Hitomi Kousuke ist Medizinstudent, wacht in einem Irrenhaus auf und hat so ziemlich keine Ahnung, warum er wer wo ist. Er bricht aus und besucht einen Zirkus, wo er eine Akrobatin trifft, die ebenfalls an Amnesie leidet, daraufhin aber recht bald das Zeitliche segnet, woraufhin der Unglücksrabe nun auch noch als Mörder gejagt wird. Folglich lässt sich erst einmal massieren – eine gute Idee, denn die Masseurin setzt ihn davon in Kenntnis, dass sich ein merkwürdiges Mal auf seiner Fußsohle befindet, das, ganz nebenbei, verblüffende Ähnlichkeit mit einer Swastika aufweist. Da ein kürzlich verstorbener und zudem sehr reicher Mann ihm bis aufs Haar ähnelt und selbiges Zeichen aufweist, nimmt er prompt die Identität des Doppelgängers an, indem er vorgibt, lediglich scheintot gewesen zu sein. Ein Beutelchen Intrigen und Verwicklungen später findet sich Hitomi auf einer geheimnisumwitterten Insel ein, wo ein wahnsinniger Wissenschaftler, der zugleich Vater seiner neuen Identität ist, gräuliche Ungeheuer erschafft, indem er die Körperteile verschiedener Menschen zusammenflickt und dabei finster lacht.
Irgendwo in dieser Armee aus Entartung wartet die verdrehte Antwort auf die Fragen, die sich Hitomi und Zuschauer stellen. Zum Beispiel, weshalb ihm dieses eine Schlaflied so verdammt bekannt vorkommt.

Kritik

Es ist eine Herausforderung, die Handlung von Horrors of Malformed Men (江戸川乱歩全集 恐怖奇形人間 Edogawa Rampo Zenshū: Kyoufu Kikei Ningen) anzudeuten, weil dieser Film in seinen weniger als 100 Minuten so wahnsinnig (hier steht absichtlich ‚wahnsinnig‘ und kein Synonym wie ‚unfassbar‘) viel ist, tut, will und kann.
Weise Zeitgenossen widmen sich einem Werk im besten Fall mit einem Minimum an Vorwissen, um für ein unbefangenes Erlebnis zu sorgen und kommen so sehr wie noch nie auf ihre Kosten: Trailer und Titel suggerieren ein bestimmtes Genre und bereiten damit niemanden auf das vor, was der Film tatsächlich zu bieten hat.

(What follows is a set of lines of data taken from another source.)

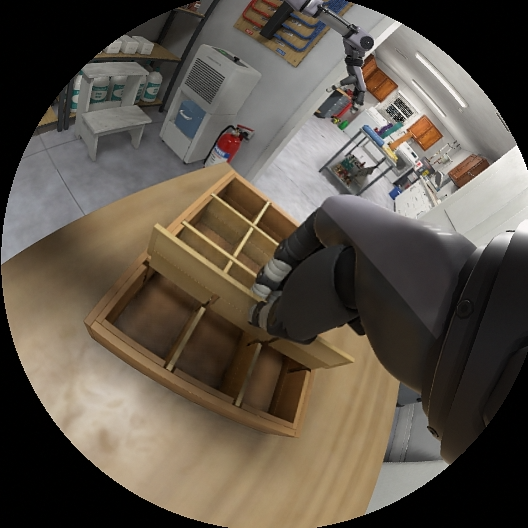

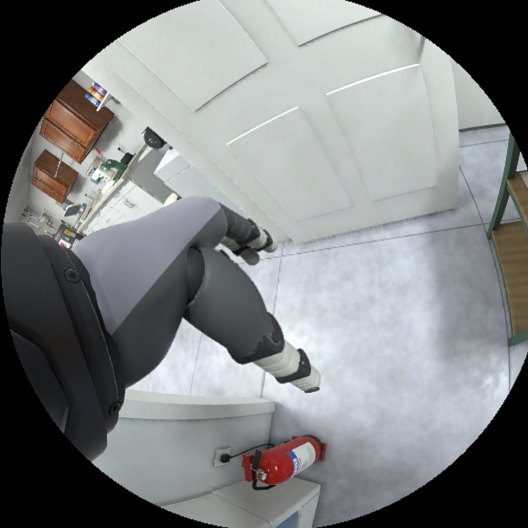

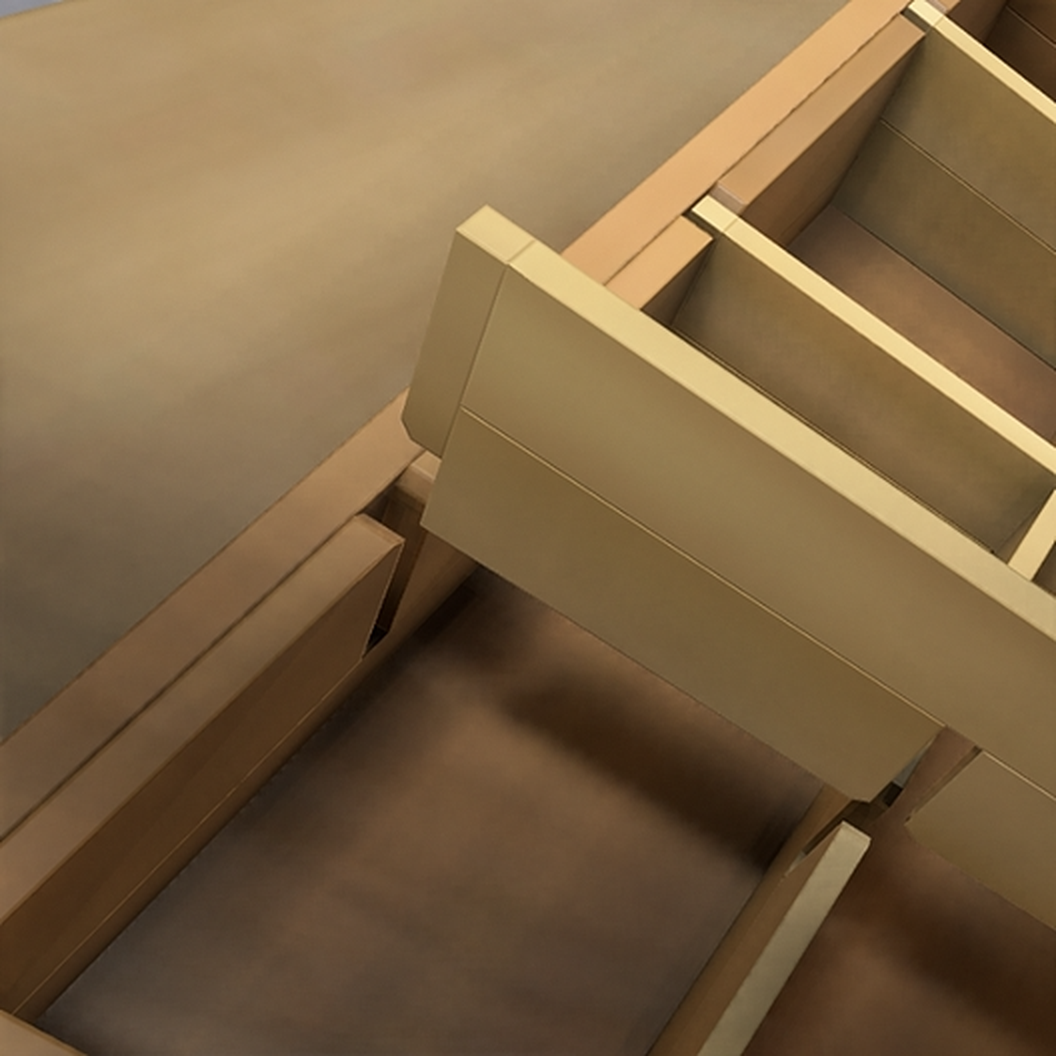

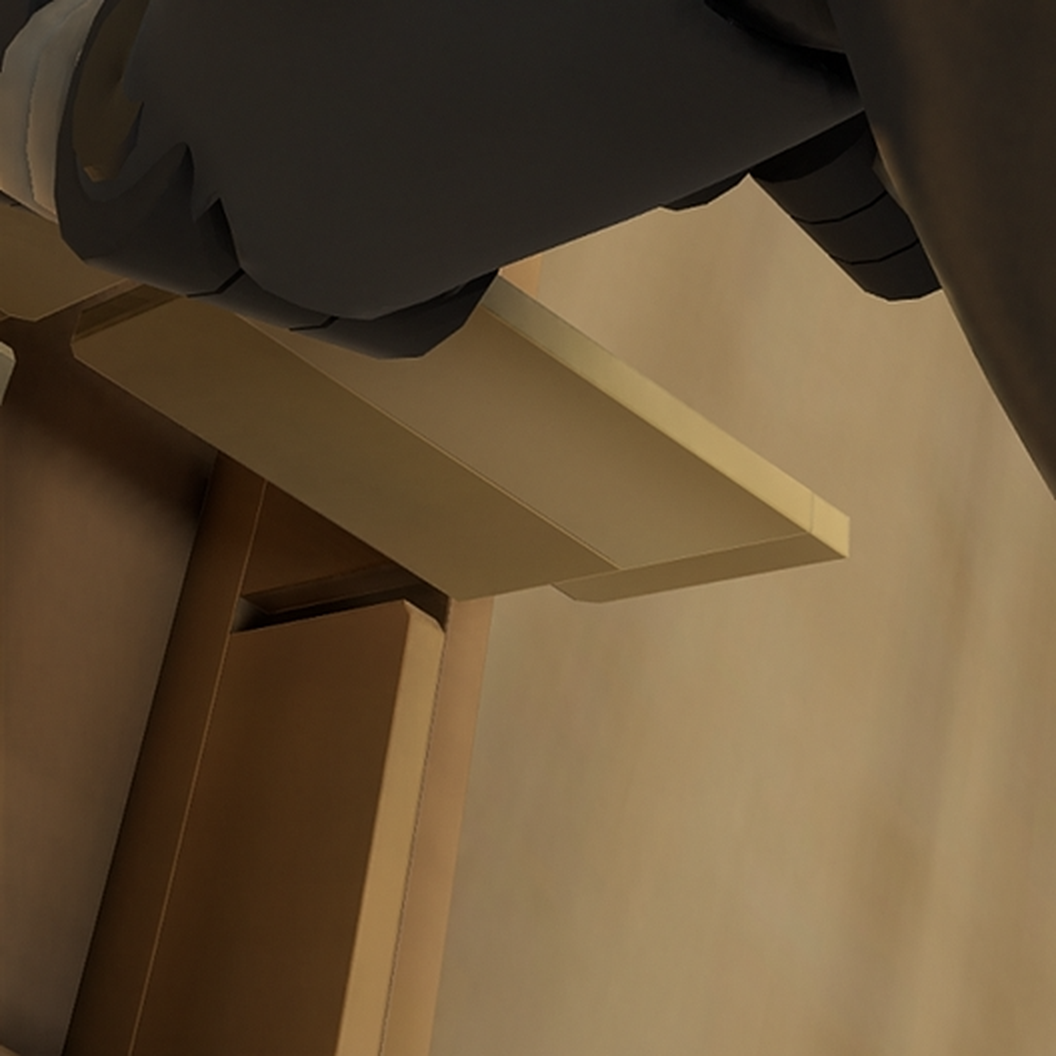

Nach einem Vorspann aus wimmelnden Insekten kredenzt Szene eins vor Wahnsinn tanzende Geishas mit Hang zum Oberteilverlust, bevor im  Anschluss die kriminalistische Rekonstruktionsgeschichte und Doppelgängerkomödie beginnt, die erst nach einer ganzen Weile auf die Insel der namensgebenden Männer führt. Köstlich amüsieren tut man sich dabei von Anfang an, obwohl man sich dabei unentwegt im falschen Film wähnt. Durchsetzt ist das ganze mit herrlich skurrilem Humor der Marke Japan-Extrem-Situationsirrsinn. Während die üblichen Filme mit Doppelgängerthematik einen oder zwei Fehltritte zeigen, die den Schwindler bis kurz vor die Enttarnung führen, wartet man hier einfach mit allen nur Denkbaren aus dieser Richtung auf. Egal, ob Hände, Hunde oder Höschen – Hitomis Schwindel droht mit jedem Schritt aufzufliegen. Was den ganzen Film hinweg ungemein zur Erheiterung beiträgt, ist das ständig verdatterte Gesicht des Protagonisten, welches er bis zum konsequent inskonsequenten Ende nicht abzulegen gedenkt. Die Sympathiefigur schaut permanent so, als würde sie soeben aus dem Schlaf gerissen und ohne Übergang und Vorbereitung den immer abstruser werdenden Situationen ausgesetzt worden. Genaugenommen trifft das ja aber auch zu. Und genaugenommen kann der Zuschauer sich nur aus diesem Grund ein wenig in ihr wiederfinden.

Und gerade, wenn man sich anfängt heimisch zu fühlen in diesem vergnüglichen Wirrwarr, geht es auf die Insel und der Film schlägt eine Richtung ein, die jenseits von allem liegt, was man aufgrund von Titel, Trailer oder bisheriger Filmerfahrung erwarten könnte. Da wäre der Ausdruckstanz liebende Doktor (Japans Exzentriker-Größe Kichijirô Ueda) mit Spinnweben-Händen, der mit seinen bebenden, gedrungenen Bewegungen und ständigen Kurzauftritten immer wieder für zuckende Augenlider sorgt. Da wären seine Geschöpfe, die irgendwo zwischen purem Leid und neuer Daseinsfreude pendeln und dabei einer Spannbreite gerecht werden, die von billiger Maskenbildner-Knete bis hin zu wunderbarem Kreationen zwischen Jodorowsky und Tool reicht. Der Höhepunkt ist wohl eine gedehnte, surrealistische Sequenz kurz nach der Ankunft auf dem Eiland, in der verstörend-schöne Impressionen aus dem Moloch des Doktors vorgeführt werden. Jenseits von Trash und überzeichnetem (nie aber unangemessen übertriebenem) Humor finden sich immer wieder erschreckende und zugleich erschreckend eindringliche Szenen ein, die zusammen mit der beschwörenden Musikuntermalung eine seltsam erhabene Atmosphäre zwischen Anziehung und Abstoßung generieren.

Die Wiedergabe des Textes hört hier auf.